Following the creation and independence of the Republic of Zimbabwe (April 1980), the ultimate military parade of the RLI, for the ceremonial laying-up of its regimental colours, took place at Cranborne Barracks on 17 October 1980. The unit's last commanding officer, J. C. W. Aust, recalled being "amazed" by the large crowd of allegiant spectators surrounding the parade square, including the former government minister P. K. van der Byl who attended unannounced. A Rhodesian Air Force Alouette III helicopter unexpectedly arrived overhead, during the final ceremony, in Aust's words "...circling, in a moving salute and farewell". On 31 October, the Rhodesian Light Infantry was disbanded. A nucleus of RLI officers and other personnel (instructors) became involved in training and helping to form the First Zimbabwe Commando Battalion of the Zimbabwe National Army.

== Legacy ==
The RLI regimental statue, "The Trooper" (or "The Troopie") left Zimbabwe on 28 July 1980 on a South African Air Force C-130 Hercules, together with the regiment's documents/records, trophies and other paraphernalia.
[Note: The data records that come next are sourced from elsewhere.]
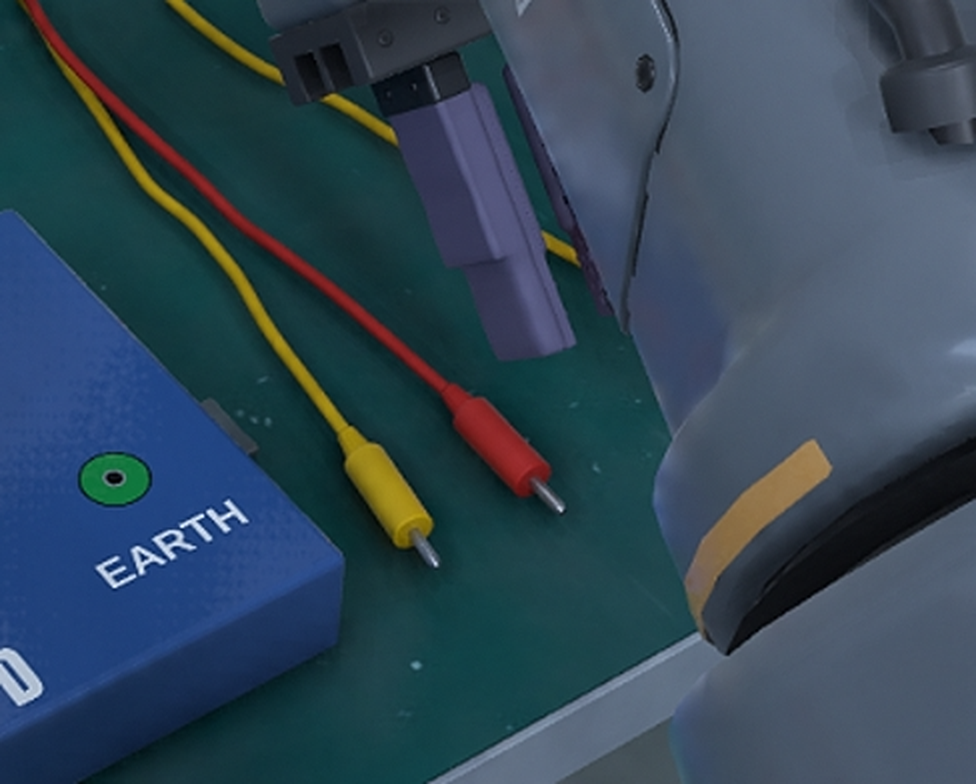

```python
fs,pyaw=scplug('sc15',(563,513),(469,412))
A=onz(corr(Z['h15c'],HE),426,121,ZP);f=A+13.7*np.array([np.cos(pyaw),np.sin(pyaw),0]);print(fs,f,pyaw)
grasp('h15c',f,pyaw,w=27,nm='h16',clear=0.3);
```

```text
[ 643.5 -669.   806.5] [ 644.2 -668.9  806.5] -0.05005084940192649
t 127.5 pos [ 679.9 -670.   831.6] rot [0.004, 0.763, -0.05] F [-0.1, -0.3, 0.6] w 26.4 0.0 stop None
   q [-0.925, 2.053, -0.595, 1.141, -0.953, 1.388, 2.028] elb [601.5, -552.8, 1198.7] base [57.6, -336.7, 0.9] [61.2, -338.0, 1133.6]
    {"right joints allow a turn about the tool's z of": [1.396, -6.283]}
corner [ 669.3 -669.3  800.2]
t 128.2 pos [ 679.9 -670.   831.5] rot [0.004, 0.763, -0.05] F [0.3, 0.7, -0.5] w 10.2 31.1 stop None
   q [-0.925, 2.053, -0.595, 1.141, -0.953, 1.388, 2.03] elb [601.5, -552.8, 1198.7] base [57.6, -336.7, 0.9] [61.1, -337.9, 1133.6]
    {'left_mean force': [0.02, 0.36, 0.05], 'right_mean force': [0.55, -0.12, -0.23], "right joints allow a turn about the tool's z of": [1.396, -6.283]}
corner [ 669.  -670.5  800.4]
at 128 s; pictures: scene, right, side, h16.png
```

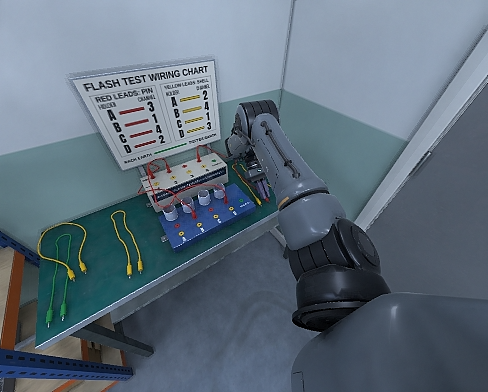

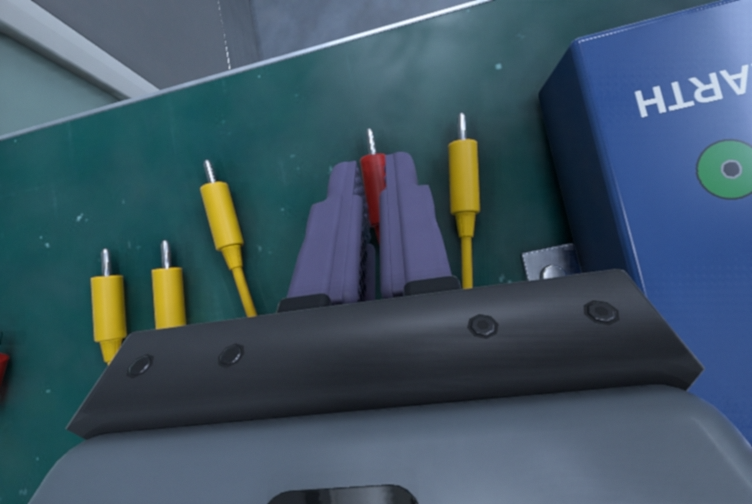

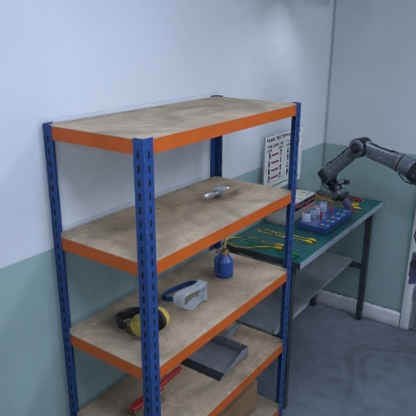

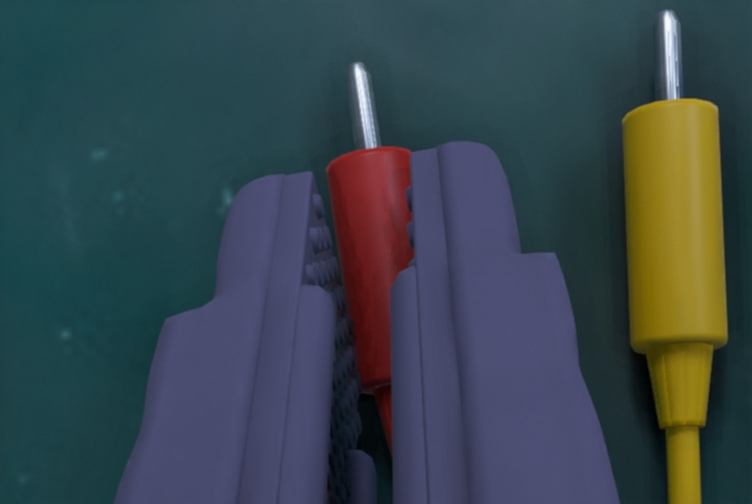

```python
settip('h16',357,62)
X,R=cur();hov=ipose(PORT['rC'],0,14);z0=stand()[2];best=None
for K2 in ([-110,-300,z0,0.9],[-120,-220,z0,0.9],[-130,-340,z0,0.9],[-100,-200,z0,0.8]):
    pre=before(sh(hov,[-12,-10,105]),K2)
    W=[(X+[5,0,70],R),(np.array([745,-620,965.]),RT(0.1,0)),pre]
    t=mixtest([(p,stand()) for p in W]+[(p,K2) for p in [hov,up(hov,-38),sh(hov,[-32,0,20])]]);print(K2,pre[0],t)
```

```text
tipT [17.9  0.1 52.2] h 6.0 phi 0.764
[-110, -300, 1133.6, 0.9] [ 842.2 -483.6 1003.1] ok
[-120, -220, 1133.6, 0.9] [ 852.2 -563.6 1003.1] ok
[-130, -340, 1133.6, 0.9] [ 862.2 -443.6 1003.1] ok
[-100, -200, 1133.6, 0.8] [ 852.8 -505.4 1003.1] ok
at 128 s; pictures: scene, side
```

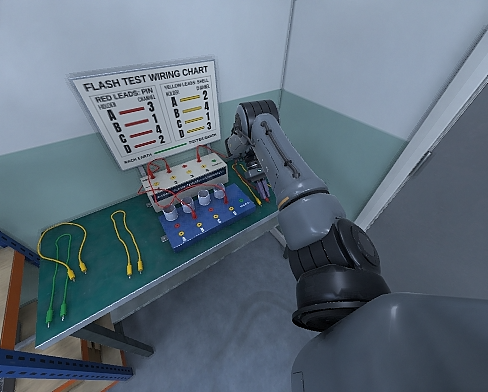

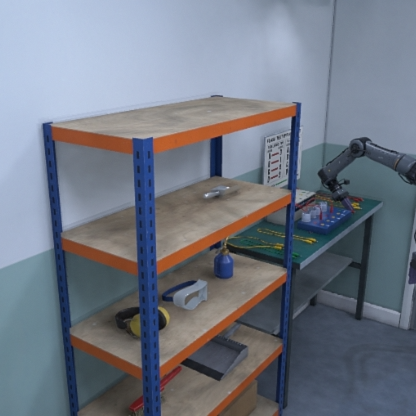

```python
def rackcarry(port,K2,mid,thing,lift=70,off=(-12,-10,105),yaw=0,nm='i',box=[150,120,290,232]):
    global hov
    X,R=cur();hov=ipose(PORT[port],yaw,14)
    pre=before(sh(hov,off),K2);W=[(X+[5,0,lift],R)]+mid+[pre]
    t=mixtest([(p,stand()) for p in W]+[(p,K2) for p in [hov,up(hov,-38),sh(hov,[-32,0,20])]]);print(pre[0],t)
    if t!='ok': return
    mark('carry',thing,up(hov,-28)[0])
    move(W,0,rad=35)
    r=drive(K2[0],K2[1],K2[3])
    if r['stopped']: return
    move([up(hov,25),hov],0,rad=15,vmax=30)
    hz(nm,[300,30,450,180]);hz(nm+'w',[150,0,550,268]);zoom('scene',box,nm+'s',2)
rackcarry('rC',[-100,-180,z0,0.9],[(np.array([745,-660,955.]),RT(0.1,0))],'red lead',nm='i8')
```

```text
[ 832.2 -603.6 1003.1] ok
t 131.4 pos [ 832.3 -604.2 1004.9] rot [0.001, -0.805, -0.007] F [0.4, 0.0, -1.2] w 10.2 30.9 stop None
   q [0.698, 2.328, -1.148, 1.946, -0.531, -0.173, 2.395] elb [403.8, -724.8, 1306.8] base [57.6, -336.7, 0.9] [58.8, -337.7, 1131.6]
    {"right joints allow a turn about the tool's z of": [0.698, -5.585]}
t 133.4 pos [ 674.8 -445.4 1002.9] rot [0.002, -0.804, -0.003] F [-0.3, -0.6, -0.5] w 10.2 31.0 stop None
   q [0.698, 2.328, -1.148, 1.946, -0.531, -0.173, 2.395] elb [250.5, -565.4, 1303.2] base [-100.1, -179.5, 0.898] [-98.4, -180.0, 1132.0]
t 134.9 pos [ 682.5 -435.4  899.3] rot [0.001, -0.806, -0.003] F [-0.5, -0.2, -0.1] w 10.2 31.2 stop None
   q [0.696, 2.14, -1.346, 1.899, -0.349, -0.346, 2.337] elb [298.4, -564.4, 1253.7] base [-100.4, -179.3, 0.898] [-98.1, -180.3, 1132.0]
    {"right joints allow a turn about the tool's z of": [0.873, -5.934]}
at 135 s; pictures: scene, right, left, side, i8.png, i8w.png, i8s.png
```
By arrangement, everything was put into storage at the South African National Museum of Military History in Johannesburg and later moved to the British Empire and Commonwealth Museum in Bristol, England. "The Trooper" statue now stands in the grounds of Hatfield House, country seat of the Marquess of Salisbury, where it was re-dedicated on 28 September 2008. A copy of the statue remains on display in Johannesburg.

Many RLI veterans wrote memoirs about their service after the Bush War. Rhodesian veterans' memoirs from across the entire army express varied views of the RLI, with some arguing that it was among the best units of the security forces, while others expressed that its members were incompetent and frequently abused drugs.